Von Gerd Lustig  und Peter Ade
Der Historiker Robert Neisen arbeitet derzeit die Geschichte des Nationalsozialismus in den Lörracher Ortsteilen auf. Archivfoto: Kristoff Meller Foto: Die Oberbadische

Ortsteile: Robert Neisen erforscht Nazi-Vergangenheit / Quellenlage in Haagen besser als in Hauingen

Lörrach - Nach der Kernstadt wird nun auch in den Ortsteilen die Zeit des Nationalsozialismus aufgearbeitet. Dazu hat der Historiker Robert Neisen den Folgeauftrag erhalten, Daten und Fakten aus der Zeit zwischen 1933 und 1945 zusammenzutragen. Jetzt gab er einen ersten Zwischenbericht im Ortschaftsrat Haagen und Hauingen. Das Gremium in Brombach will er am 7. Mai besuchen.

„Es ist gut und wichtig, dass wir auch über dieses dunkle Kapitel in unserer Ortschaft etwas mehr erfahren und das Thema aufgearbeitet wird“, erklärte Christa Rufer (SPD) im Haagener Ortschaftsrat. Sie bot auch gleich ihre Mithilfe an, da sie Informationen über den damaligen Bäcker, Stadtrat und Ehrenbürger der Stadt Lörrach, Albert Scheer, liefern oder vermitteln könne. Dafür zeigte sich Neisen dankbar.

Der Historiker zeichnete das Bild des Ortsteils Haagen, das den Nährboden für den Zuspruch für die Nazis erklärte. Es herrschte große Wohnungsnot und Arbeitslosigkeit, dazu kam die Weltwirtschaftskrise und der Umstand, dass infolge von Zwangsarbeit, Kriegsgefangenschaft und Flucht viele Fremde im Ort lebten. „Auch der hohe Anteil an Protestanten war nicht förderlich, diese waren deutlich empfänglicher für die NS-Ideologie als die Katholiken“, erklärte Neisen. Das führte zu Spannungen im Ort. Hinzu kam unter anderem ein extremes Haushaltsdefizit.
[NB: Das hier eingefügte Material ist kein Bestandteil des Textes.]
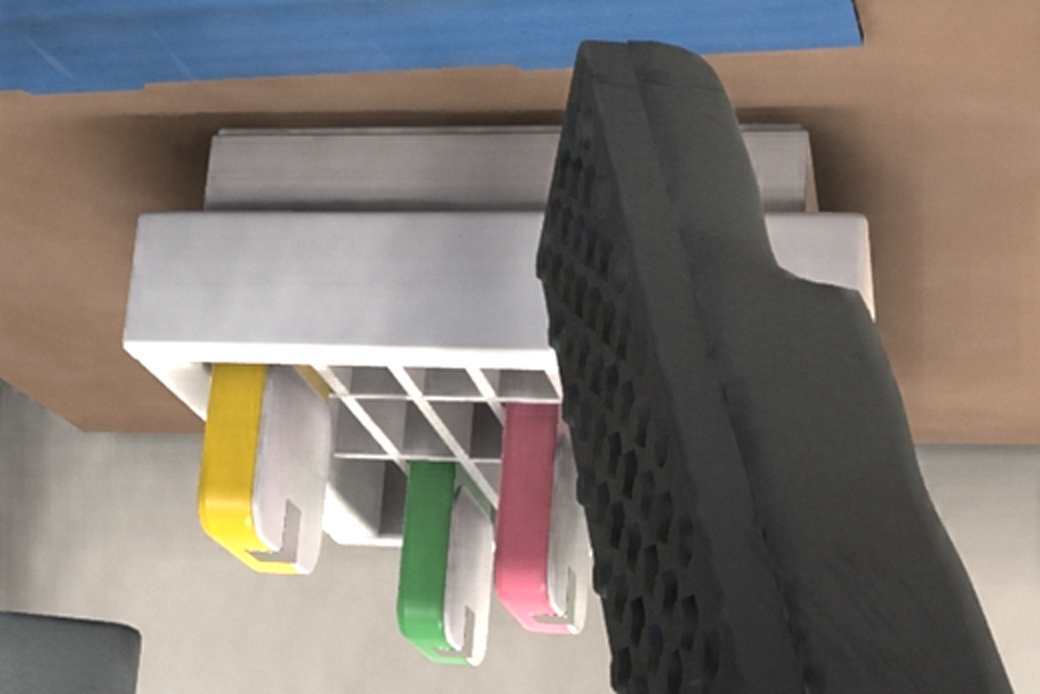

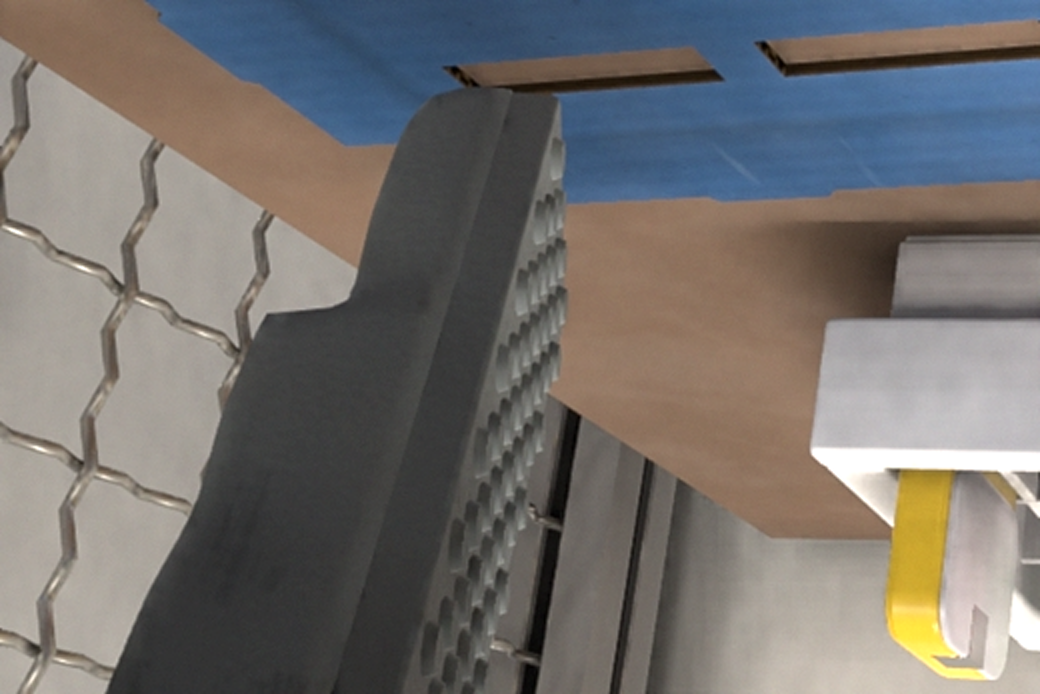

Nach der Reichstagswahl 1933, bei der 439 Haagener für die NSDAP stimmten, wurden die Kommunisten und die Zentrumspartei aus dem Gemeinderat gedrückt und verfolgt. Auch der damalige Bürgermeister Karl Gümpel sollte durch einen Nazi-Sympathisanten ersetzt werden. Doch Gümpel wehrte sich laut Neisen zunächst energisch, wurde schließlich zwar doch abgesetzt, bekam aber immerhin seine vollen Pensionsbezüge. „Der hat sich gegen die Nazis gestellt, das war schon ein Held“, sagte Neisen.

Was der Historiker ebenfalls herausgefunden hat: Es gab in der NS-Zeit Bestrebungen, die drei Ortsteile Haagen, Hauingen und Brombach zu vereinen. Das Vorhaben der Nazis scheiterte aber ebenso wie in späteren Jahren der Versuch der Badischen Regierung. „Und so blieb Haagen die Eingemeindung bis 1974 erspart“, schmunzelte der Historiker.

Anzahl der Dokumente über Hauingen „eher dürftig“

Im Gegensatz zur Aktenlage in Haagen bezeichnet der Freiburger Historiker die ihm bis dato vorliegenden Dokumente über die Zeit des Nationalsozialismus in Hauingen als „eher dürftig“. Er bat bei seinem Vortrag im Hauinger Rat die Bürger um Unterstützung seiner Arbeit durch Bereitstellung von Briefen und Dokumenten aus Familienarchiven.

Konkrete Zuarbeit versprach Ortschaftsrätin Annette Bachmann-Ade (SPD). Als Vorsitzende des Hauinger Turnvereins wisse sie um die Existenz alter Protokolle und Kassenbücher des Vereins aus der fraglichen Zeit.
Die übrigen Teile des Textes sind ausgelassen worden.